As a rule, children bring out the best in us, and they do it without law or sword. Christ does something even better. He doesn’t draw out our best, after all, our best isn’t really all that great. He fills us with His best. He puts what’s best into us. From ancient of days, the Epiphany of our Lord has also been an occasion to celebrate His Baptism. We’ve now set aside another day for doing that but the Fathers used to do it today. And you can see why. In Baptism Christ gives us His name and His righteousness and the faith by which we receive them. He makes us children of God, curiously powerful in ways that don’t make sense to those who have not been reborn.

We quite naturally receive Holy Communion as part of our celebration of Jesus’ Epiphany. In the Supper Jesus fills us with the unexpected goodness of His Body and His Blood.
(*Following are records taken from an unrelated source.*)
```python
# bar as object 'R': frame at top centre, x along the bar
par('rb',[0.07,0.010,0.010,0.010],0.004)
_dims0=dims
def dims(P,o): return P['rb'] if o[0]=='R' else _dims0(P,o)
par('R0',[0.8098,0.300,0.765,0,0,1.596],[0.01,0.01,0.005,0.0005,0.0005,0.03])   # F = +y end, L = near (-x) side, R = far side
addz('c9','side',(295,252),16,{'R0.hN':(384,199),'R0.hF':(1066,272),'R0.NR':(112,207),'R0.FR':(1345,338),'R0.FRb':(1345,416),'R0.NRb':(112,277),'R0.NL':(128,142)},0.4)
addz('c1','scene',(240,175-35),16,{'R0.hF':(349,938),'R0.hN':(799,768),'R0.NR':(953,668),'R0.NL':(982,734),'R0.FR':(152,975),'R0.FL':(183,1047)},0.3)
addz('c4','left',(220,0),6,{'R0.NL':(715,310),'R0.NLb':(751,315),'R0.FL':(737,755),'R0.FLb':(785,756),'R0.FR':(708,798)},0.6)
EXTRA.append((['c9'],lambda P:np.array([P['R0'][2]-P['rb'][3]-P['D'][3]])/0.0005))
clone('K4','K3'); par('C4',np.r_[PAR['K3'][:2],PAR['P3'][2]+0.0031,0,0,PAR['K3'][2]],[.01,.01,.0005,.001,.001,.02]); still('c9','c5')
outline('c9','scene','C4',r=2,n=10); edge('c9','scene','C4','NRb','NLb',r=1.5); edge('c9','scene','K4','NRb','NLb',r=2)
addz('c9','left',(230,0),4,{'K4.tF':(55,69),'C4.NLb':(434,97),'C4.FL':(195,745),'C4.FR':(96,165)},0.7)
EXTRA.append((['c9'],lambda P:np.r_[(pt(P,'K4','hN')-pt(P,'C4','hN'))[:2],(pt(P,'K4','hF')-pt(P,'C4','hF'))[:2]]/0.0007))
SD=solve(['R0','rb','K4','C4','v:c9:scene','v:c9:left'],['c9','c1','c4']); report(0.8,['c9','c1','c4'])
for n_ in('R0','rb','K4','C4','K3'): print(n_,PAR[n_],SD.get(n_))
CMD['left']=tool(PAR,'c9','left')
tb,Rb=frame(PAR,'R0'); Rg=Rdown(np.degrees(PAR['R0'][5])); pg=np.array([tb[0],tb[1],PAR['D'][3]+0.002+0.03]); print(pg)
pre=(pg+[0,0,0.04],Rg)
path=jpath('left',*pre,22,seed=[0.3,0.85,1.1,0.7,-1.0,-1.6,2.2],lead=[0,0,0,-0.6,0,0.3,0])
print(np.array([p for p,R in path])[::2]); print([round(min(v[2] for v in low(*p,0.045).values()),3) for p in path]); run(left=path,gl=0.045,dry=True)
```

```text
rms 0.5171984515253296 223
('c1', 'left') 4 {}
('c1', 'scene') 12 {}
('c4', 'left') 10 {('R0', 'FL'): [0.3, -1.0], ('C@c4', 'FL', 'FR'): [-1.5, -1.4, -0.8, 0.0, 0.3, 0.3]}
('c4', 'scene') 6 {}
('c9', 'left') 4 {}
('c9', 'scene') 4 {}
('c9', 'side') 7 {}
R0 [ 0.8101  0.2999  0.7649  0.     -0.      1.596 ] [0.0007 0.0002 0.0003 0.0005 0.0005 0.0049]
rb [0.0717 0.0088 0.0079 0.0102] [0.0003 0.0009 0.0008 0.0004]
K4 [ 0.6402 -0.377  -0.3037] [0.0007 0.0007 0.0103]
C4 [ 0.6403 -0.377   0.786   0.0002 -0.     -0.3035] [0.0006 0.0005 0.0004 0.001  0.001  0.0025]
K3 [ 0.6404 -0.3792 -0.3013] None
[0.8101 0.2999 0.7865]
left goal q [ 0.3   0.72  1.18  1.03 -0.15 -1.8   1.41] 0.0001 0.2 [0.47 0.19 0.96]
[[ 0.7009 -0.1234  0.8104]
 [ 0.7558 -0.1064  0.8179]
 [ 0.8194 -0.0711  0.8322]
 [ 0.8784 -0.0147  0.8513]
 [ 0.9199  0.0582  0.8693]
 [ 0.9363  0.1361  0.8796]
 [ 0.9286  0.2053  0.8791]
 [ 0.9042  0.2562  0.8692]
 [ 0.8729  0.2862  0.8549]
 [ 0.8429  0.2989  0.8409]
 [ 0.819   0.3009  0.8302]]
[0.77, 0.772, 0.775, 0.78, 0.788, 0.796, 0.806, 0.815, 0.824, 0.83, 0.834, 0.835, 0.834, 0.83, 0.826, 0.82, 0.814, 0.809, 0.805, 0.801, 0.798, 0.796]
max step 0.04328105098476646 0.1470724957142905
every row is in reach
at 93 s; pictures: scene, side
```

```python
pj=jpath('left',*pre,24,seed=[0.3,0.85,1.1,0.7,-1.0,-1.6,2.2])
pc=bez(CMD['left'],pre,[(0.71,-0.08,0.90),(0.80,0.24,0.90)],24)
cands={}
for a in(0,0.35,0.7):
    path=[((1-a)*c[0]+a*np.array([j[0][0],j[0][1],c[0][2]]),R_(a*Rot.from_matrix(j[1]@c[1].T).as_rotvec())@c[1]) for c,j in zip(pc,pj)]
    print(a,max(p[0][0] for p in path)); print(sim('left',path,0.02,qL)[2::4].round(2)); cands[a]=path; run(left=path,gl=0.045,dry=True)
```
Jesus commands us to take the Sacrament but it isn’t His command that brings us here is it? Its something else. We want to be here. We want to eat His Body and Drink His Blood. We want what He wants for us. No one is going to arrest us if we don’t come here. No one is going to excommunicate us if we skip Church tonight. We don’t have to commune. We want to.

Why do we want to? Why do want to come out of our nice warm houses on a night like this and, for many of us, go to someone else’s parish to take the Sacrament? Because Jesus has made Himself known to us. He’s come to us through Word and Sacrament. He’s given us faith in Him and He’s caused us to love Him. We’re here tonight because we love God and we love God because He loved us first. He died on the cross to forgive the sins that keep us from realizing our deep yearning to be as holy and we want to be. He’s made us holier than we know how to be.

We’ve come to Church for the same reason that the Wise Men went to Israel; because the Holy Ghost has called us by the Gospel, enlightened us with His gifts, sanctified and kept us in the true faith; even as He calls, gathers, enlightens and sanctifies the whole Christian Church on earth, and keeps it with Jesus Christ in the one true faith.

The Law says I should not despise preaching but it cannot make me love it. Only the Gospel can do that. The Law says that I should try to do what God wants. Only the Gospel can make me desire what God wants for me. Herod screams in our ears: worship the Christ, tell me about this little one, show Him to me. None of that matters to us. We are enlightened, we are, by grace, made wise. We see the star no one else notices. We worship the Savior everyone else despises. We are led home by ways unfamiliar to the rest of the world. This isn’t just another Monday. It is the Epiphany of our Lord and there is nothing more delightful in all the world than He who reveals Himself to us tonight as the one who forgives our sins and makes us, again, God’s own dear children. Amen.